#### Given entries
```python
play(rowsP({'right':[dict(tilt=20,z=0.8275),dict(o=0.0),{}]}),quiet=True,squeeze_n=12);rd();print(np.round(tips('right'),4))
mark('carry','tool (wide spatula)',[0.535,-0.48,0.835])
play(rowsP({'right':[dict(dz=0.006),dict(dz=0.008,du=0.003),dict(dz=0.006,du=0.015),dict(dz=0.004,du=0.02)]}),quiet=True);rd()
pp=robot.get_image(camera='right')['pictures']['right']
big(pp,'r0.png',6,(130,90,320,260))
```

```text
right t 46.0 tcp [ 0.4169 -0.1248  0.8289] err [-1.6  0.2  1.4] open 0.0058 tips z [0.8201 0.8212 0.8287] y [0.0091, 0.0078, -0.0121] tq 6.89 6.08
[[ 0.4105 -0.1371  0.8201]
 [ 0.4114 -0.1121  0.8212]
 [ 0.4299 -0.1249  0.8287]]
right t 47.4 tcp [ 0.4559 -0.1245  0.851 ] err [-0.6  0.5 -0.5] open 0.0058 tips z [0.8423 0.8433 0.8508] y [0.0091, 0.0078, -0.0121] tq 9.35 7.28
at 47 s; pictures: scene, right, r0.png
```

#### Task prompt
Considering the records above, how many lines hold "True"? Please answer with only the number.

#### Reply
2